In Österreich wurden 2018 laut Kriminalstatistik 839 Kinder unter fünf Jahren Opfer von Gewalt. Die Zahl junger Gewaltopfer ist in den vergangenen Jahren fast jedes Jahr kontinuierlich gestiegen. Die größte Gefahr für den Nachwuchs bis zu drei Jahren lauert dabei innerhalb der Familie, wie der traurige Fall eines dreieinhalb Monate alten Buben, der Anfang Dezember in Wien mutmaßlich von seinem eigenen Vater krankenhausreif geschüttelt wurde, zeigt.
„Familie ist leider für Kinder der unsicherste Ort“, erklärt Hedwig Wölfl von der Wiener Kinderschutzeinrichtung „die möwe“. „Heutzutage findet solch gewalttätiges Verhalten eher aus Überforderung, denn aus Überzeugung statt“. In Stresssituationen, wenn beispielsweise ein Baby nicht zu weinen aufhört, würden Eltern teils „keine adäquaten, gewaltfreien Verhaltensweisen parat haben“. Immer mehr frisch gebackene Mütter und Väter wüssten nicht mehr, wie man sich verhält, weil sie es nicht mehr durch Erfahrung gelernt hätten.

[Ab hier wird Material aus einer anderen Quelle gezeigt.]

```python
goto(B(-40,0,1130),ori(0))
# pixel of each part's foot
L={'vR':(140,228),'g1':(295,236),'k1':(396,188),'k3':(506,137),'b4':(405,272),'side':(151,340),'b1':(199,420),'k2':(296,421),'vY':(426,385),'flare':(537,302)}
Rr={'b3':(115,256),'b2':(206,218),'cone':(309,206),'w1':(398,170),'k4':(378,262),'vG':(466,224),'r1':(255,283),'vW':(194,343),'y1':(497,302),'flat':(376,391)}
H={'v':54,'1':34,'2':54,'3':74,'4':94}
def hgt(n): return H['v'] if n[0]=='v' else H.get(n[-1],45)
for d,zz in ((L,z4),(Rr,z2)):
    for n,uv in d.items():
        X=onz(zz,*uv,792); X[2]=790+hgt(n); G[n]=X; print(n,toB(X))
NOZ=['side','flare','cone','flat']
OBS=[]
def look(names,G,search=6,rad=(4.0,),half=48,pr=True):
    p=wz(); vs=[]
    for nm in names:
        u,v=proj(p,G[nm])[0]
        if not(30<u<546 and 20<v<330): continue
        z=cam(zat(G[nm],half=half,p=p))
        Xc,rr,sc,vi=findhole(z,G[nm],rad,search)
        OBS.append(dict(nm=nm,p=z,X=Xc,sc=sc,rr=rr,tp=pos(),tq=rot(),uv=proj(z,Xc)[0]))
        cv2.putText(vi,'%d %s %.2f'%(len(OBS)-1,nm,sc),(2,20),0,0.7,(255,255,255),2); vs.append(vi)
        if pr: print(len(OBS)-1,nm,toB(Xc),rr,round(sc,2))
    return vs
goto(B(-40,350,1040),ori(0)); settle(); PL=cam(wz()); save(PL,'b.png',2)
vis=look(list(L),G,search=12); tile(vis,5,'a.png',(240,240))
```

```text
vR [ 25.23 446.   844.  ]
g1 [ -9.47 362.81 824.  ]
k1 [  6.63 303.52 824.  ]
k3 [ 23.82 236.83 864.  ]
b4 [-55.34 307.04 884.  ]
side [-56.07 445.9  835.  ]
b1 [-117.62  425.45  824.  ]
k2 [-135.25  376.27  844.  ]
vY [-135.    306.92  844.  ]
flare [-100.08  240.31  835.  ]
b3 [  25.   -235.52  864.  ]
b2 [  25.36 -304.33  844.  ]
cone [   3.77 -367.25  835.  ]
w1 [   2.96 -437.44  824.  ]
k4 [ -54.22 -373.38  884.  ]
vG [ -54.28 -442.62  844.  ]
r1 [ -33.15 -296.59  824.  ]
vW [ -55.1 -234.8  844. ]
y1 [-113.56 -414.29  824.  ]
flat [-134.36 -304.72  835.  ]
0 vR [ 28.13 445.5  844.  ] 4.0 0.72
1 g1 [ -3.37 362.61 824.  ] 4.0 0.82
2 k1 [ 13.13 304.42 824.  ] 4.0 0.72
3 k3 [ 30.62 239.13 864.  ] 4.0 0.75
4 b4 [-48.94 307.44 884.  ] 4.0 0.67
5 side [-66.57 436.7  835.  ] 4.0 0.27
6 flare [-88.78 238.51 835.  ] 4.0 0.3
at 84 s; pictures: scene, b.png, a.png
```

Seit Ende der 1980er Jahre liegt die Geburtenrate in Österreich unter 1,5, was bedeutet, dass es mehr Familien mit Einzelkindern als Mehrkindfamilien gibt. „Unsere Gesellschaft verliert immer mehr Erfahrungswissen“, bringt es Wölfl auf den Punkt. „Wir lernen zu 80 Prozent aus Nachahmung, und das fehlt, wenn man als Einzelkind aufwächst.“ In Großfamilien sei das früher anders gewesen. In ihrer Arbeit begegne die Expertin immer öfter Frauen, die mit 35 Jahren zum ersten Mal in ihrem Leben ein Baby in der Hand hielten.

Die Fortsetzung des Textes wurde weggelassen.